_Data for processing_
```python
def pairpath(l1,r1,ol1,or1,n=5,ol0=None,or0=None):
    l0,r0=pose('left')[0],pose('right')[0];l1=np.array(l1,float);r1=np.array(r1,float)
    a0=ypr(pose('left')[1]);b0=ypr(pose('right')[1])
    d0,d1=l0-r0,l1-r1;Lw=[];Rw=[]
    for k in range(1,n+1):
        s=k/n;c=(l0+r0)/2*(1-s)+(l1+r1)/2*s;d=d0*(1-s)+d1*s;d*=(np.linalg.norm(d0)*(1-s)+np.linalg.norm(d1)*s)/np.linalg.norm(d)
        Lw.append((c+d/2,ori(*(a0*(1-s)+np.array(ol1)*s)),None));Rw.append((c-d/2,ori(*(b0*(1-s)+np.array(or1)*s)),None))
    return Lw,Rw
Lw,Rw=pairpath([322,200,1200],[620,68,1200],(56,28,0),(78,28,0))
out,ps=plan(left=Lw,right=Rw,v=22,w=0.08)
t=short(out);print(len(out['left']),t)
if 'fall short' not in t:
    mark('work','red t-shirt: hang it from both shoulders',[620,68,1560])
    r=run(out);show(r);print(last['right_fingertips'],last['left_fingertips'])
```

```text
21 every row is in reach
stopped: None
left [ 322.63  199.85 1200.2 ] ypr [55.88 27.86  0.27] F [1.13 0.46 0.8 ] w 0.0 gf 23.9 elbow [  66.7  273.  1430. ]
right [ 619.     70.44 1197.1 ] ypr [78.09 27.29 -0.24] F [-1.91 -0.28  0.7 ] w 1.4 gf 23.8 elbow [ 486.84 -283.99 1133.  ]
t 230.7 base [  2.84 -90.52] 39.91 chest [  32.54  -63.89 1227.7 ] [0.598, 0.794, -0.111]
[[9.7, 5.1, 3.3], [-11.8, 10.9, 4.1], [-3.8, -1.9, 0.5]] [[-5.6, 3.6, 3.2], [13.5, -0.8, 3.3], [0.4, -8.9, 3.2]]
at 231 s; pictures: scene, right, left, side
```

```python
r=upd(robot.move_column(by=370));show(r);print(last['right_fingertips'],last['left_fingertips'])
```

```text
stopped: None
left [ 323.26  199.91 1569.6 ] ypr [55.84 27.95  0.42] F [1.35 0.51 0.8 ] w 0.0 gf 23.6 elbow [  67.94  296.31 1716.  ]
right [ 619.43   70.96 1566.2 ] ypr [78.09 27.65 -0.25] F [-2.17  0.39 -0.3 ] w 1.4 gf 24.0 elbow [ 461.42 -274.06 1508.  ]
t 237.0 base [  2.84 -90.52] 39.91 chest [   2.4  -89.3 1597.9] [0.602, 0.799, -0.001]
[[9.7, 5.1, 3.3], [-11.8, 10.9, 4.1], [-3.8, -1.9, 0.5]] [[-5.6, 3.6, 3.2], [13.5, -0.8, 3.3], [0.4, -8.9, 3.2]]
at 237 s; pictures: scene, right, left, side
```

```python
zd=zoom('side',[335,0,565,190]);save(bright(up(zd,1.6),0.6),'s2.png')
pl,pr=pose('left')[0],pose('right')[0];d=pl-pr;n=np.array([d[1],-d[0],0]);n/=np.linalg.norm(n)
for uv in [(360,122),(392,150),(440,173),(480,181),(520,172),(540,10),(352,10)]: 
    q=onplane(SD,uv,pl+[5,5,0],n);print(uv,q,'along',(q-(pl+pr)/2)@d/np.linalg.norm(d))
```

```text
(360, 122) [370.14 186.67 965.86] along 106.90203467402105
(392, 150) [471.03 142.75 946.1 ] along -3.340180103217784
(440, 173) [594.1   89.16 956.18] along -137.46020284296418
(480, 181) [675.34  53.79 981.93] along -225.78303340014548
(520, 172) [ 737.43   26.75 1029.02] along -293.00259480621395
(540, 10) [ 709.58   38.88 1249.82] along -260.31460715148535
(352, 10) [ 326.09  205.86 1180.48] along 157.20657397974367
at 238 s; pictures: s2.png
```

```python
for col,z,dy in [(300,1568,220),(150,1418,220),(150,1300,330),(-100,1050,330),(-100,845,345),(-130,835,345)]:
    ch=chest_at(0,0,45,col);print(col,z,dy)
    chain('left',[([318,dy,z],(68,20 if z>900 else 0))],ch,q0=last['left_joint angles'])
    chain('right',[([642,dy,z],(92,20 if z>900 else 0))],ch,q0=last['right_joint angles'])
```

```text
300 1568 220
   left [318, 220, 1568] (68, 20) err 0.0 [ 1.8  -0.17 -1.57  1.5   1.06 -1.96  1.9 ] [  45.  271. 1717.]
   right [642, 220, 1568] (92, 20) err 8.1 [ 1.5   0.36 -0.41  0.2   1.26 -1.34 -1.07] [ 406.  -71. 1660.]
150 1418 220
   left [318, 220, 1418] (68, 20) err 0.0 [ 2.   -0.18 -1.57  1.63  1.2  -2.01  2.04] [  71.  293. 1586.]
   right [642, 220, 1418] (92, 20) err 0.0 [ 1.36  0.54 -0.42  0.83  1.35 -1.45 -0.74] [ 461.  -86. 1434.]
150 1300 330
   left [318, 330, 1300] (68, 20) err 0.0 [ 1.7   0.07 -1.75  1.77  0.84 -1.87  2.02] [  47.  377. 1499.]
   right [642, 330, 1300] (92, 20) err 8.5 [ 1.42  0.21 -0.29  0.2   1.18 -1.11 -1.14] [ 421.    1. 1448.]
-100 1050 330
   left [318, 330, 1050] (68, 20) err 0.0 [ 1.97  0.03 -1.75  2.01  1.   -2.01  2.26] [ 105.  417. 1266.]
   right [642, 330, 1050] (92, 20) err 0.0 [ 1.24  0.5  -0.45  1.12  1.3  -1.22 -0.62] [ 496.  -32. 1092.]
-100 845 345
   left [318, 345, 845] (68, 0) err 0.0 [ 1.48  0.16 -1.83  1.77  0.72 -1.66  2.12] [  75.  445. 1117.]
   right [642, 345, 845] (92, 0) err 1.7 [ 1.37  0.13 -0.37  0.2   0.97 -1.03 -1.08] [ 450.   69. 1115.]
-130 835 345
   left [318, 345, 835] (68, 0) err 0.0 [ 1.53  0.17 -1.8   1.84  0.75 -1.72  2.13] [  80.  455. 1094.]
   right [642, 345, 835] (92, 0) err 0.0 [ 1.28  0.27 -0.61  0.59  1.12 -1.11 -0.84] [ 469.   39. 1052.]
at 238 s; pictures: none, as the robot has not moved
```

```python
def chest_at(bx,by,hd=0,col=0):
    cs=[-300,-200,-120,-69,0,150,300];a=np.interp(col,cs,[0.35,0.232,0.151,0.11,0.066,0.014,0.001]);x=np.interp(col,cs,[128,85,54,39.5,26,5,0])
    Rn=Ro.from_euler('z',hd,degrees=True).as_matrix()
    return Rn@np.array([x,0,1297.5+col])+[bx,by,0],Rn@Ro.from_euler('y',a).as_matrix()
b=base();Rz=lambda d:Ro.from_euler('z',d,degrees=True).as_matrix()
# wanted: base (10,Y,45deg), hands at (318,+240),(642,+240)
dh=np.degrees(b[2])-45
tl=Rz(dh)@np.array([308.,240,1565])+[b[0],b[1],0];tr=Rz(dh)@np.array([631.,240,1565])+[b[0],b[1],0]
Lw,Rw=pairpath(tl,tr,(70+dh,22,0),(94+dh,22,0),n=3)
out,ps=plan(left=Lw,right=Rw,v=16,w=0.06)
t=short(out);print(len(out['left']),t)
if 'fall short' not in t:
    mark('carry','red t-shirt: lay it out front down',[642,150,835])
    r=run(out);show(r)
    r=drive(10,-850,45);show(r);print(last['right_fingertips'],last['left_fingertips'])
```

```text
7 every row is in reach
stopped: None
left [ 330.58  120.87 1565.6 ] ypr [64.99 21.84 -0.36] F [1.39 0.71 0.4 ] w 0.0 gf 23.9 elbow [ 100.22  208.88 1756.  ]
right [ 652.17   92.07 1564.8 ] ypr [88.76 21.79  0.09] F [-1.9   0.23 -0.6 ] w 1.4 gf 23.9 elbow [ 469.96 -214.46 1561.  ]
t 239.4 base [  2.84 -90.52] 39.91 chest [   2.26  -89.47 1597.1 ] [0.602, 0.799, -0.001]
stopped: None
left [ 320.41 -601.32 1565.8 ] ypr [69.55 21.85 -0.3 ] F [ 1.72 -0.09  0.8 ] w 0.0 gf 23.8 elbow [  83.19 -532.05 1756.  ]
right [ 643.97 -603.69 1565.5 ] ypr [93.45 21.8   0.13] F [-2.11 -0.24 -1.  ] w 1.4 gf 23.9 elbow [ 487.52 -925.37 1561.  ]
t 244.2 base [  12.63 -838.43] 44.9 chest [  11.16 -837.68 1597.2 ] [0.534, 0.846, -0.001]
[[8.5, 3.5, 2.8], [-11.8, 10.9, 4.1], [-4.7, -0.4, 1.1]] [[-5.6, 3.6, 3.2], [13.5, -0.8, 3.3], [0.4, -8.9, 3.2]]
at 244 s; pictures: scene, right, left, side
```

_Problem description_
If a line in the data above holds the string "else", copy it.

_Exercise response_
    chain('left',[([318,dy,z],(68,20 if z>900 else 0))],ch,q0=last['left_joint angles'])
    chain('right',[([642,dy,z],(92,20 if z>900 else 0))],ch,q0=last['right_joint angles'])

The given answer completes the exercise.